Tre anni di siccità ininterrotta avevano ridotto il principale bacino di accumulazione di acqua potabile di Città del Capo, in Sudafrica, a 1/10 della sua capacità. Da gennaio ad aprile di quest’anno, i suoi 4 milioni di abitanti hanno dovuto far fronte ad una grave crisi idrica con pochi precedenti. Si tratta della prima metropoli ad affrontare il rischio di un disastro ambientale. Un campanello d’allarme considerando quello che potrebbe succedere in altre megalopoli, soprattutto nel Sud del pianeta-terra.

Città del Capo è riuscita ad evitare il cosiddetto “giorno zero” quando gli ingegneri municipali sarebbero stati costretti a chiudere i rubinetti delle condutture di acqua potabile. Ciò avrebbe costretto la popolazione locale a mettersi in fila di fronte a fontane pubbliche sotto controllo militare per ricevere una razione personale di 25 litri giornalieri. Questo sarebbe avvenuto qualora le riserve accumulate nel bacino di accumulazione avessero raggiunto il 13,5% della capacità. Cosa che fortunatamente non è avvenuta. L’eventuale “giorno zero” ha potuto essere rinviato per lo meno fino alla primavera dell’anno prossimo.

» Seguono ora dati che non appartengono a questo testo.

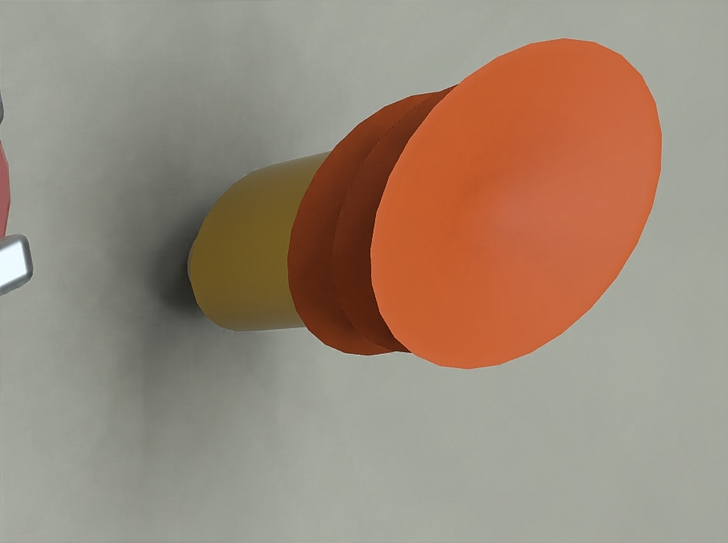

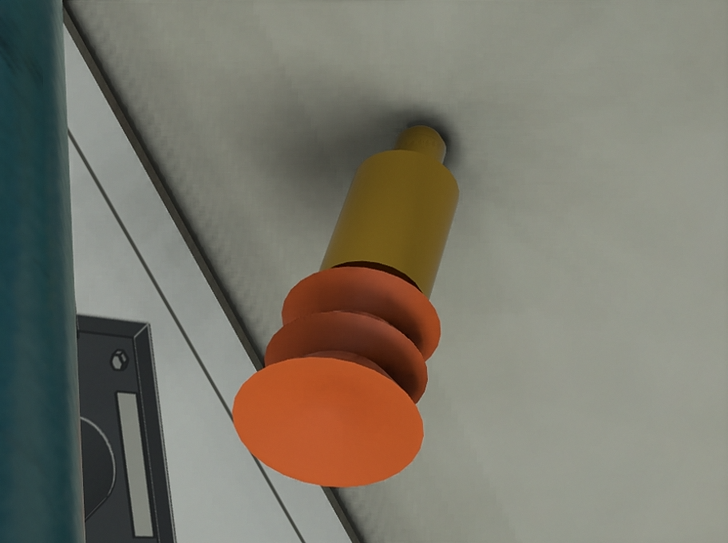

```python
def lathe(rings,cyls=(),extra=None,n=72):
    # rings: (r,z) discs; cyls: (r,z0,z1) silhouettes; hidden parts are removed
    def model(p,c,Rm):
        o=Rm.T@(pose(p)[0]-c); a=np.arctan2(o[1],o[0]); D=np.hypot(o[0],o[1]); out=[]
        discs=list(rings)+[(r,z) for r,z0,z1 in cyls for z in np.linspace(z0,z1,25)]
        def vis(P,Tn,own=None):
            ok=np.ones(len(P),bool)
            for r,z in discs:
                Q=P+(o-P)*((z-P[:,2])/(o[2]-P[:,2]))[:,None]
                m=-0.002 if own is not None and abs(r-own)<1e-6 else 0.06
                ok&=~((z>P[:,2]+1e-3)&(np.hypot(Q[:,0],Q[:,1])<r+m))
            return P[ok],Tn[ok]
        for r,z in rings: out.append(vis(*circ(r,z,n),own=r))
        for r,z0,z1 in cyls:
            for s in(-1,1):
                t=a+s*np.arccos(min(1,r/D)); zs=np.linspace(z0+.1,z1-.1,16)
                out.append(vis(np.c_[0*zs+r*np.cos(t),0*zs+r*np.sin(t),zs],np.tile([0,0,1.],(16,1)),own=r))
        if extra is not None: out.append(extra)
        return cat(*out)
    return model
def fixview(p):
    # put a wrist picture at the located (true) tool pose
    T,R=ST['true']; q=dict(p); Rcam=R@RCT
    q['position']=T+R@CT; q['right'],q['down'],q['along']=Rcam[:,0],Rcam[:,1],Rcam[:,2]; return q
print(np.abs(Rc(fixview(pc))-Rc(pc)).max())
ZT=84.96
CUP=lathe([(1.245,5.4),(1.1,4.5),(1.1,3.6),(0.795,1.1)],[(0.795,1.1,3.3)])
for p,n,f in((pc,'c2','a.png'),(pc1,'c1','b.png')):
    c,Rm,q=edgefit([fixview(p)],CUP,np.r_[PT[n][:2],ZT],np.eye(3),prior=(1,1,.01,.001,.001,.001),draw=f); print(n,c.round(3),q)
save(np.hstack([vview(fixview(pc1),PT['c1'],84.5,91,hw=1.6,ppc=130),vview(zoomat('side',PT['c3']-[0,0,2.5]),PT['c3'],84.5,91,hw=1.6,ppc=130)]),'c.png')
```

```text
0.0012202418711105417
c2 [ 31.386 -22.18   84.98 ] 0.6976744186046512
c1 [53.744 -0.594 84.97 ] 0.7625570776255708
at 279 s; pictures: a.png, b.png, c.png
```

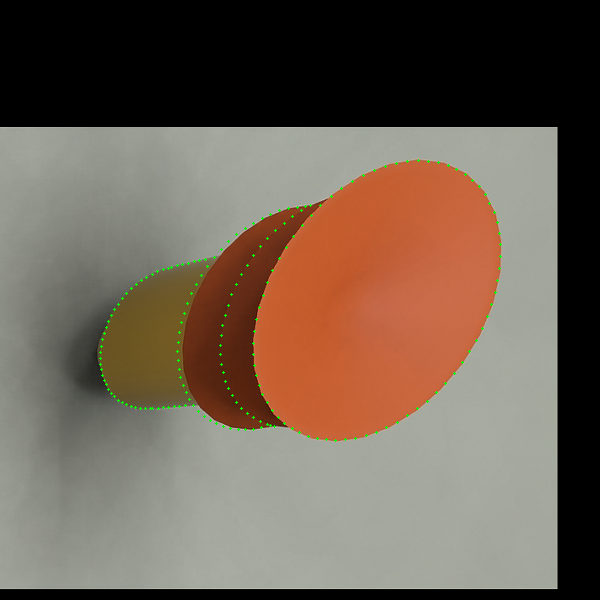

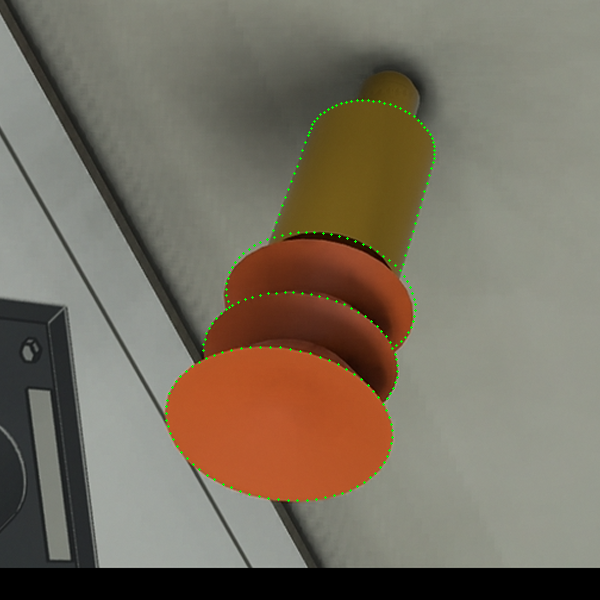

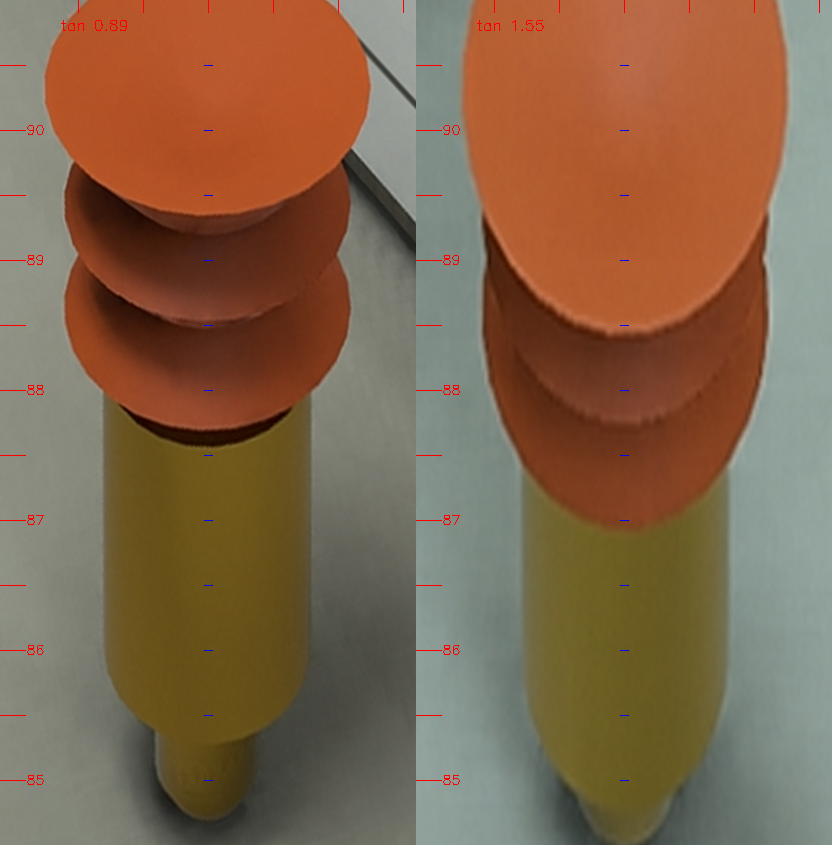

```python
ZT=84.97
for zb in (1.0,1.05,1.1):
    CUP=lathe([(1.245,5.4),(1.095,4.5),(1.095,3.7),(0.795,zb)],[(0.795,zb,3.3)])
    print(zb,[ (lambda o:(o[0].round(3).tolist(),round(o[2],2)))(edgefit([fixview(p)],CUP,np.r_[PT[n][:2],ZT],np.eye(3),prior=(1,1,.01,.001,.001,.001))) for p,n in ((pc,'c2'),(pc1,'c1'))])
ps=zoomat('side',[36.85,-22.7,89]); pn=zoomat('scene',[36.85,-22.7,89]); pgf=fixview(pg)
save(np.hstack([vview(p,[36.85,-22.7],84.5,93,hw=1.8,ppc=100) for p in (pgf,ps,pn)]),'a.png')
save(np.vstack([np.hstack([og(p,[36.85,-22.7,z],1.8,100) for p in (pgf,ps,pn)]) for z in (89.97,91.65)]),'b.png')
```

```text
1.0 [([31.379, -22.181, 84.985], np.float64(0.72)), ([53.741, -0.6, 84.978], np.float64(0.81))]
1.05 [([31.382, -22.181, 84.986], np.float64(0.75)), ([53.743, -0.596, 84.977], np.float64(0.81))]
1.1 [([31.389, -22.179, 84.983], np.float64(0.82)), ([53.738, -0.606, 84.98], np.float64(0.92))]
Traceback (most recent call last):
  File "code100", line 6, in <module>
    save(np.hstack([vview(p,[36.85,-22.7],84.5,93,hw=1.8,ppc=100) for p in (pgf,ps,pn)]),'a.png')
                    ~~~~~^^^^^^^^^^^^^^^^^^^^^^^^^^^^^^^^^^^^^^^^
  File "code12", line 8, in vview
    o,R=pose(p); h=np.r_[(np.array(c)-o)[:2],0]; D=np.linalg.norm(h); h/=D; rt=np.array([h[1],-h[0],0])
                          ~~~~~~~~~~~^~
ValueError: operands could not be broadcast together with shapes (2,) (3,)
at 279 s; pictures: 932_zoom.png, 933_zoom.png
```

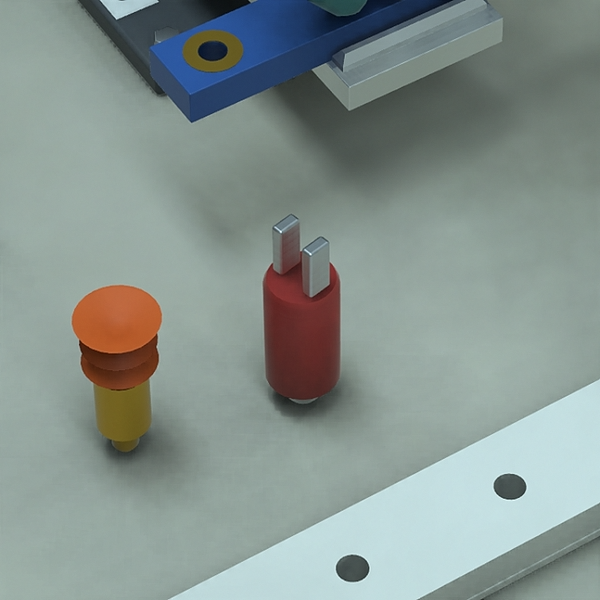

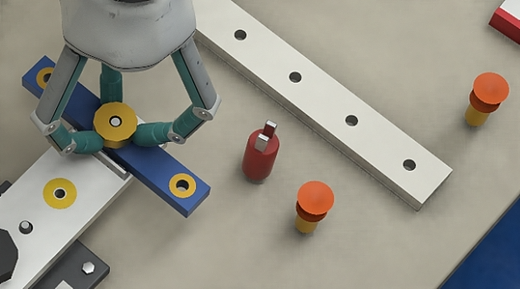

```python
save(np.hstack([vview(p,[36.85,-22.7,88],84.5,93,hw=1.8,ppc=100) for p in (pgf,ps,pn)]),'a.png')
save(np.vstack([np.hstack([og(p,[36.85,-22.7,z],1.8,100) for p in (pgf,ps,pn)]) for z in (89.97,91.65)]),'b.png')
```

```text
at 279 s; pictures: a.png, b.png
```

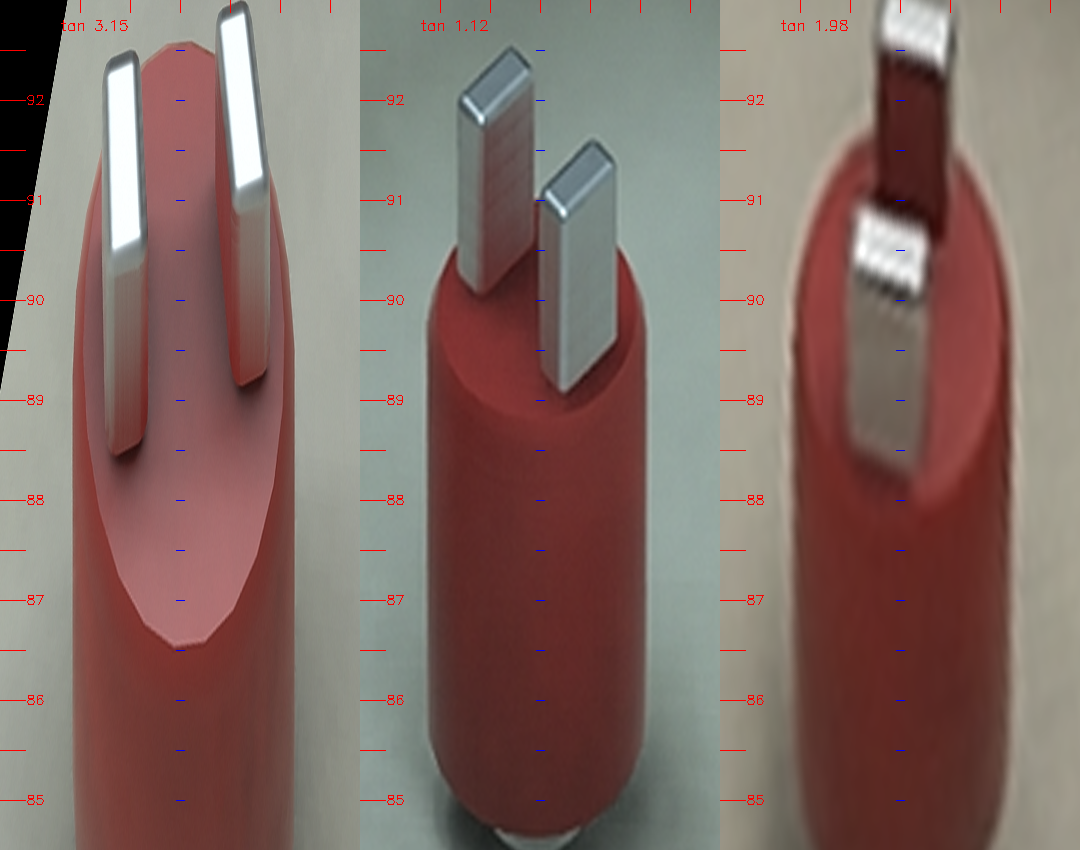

L’aspetto più notevole è che Città del Capo è riuscita ad evitare una catastrofe annunciata non tanto grazie all’acqua piovana o alla scoperta di nuove fonti acquifere sotterranee oppure alla desalinizzazione dell’acqua marina ma principalmente grazie ad una massiccia campagna civica di risparmio sui consumi di acqua. Questa ha permesso di ridurne il consumo giornaliero da l 1,2 miliardi nel 2015 a l 500 milioni all’inizio 2018. Un risultato impressionante che ha comportato drastiche restrizioni del consumo per capite di acqua potabile da l 185/giorno a l 50 e restrizioni ancora più draconiane per il turismo e l’agricoltura. L’amministrazione municipale della città ha superato con successo questa difficile sfida dimostrando notevoli capacità di gestione e resistenza alle pressioni popolari per allentare le misure restrittive.

Data l’urbanizzazione crescente a livello mondiale, l’aumento delle disuguaglianze sociali e le situazioni di stress ecologico affrontate da parecchie metropoli gli insegnamenti derivanti dall’esperienza di Città del Capo sono di fondamentale importanza, soprattutto per i Paesi in sviluppo. In una città dove l’eredità dell’apartheid condanna la grande maggioranza della popolazione nera a vivere in baraccopoli mentre la stragrande maggioranza dei bianchi vive in quartieri residenziali con accesso a tutti i servizi, l’essere riusciti ad evitare il “giorno zero” è quasi miracoloso. Volente o nolente la popolazione urbana ha accettato di considerare l’acqua come un bene comune, cambiando anche l’approccio culturale ad una risorsa essenziale per la vita quotidiana.

La Costituzione democratica sudafricana post-apartheid sancisce il diritto individuale all’accesso all’acqua potabile. La crisi vissuta da Città del Capo ha evidenziato l’abisso che separa varie città e regioni del globo dalla realizzazione di questo diritto umano. E ha dimostrato che la sostenibilità nell’utilizzo delle risorse naturali è difficilmente raggiungibile senza misure per limitarne i consumi.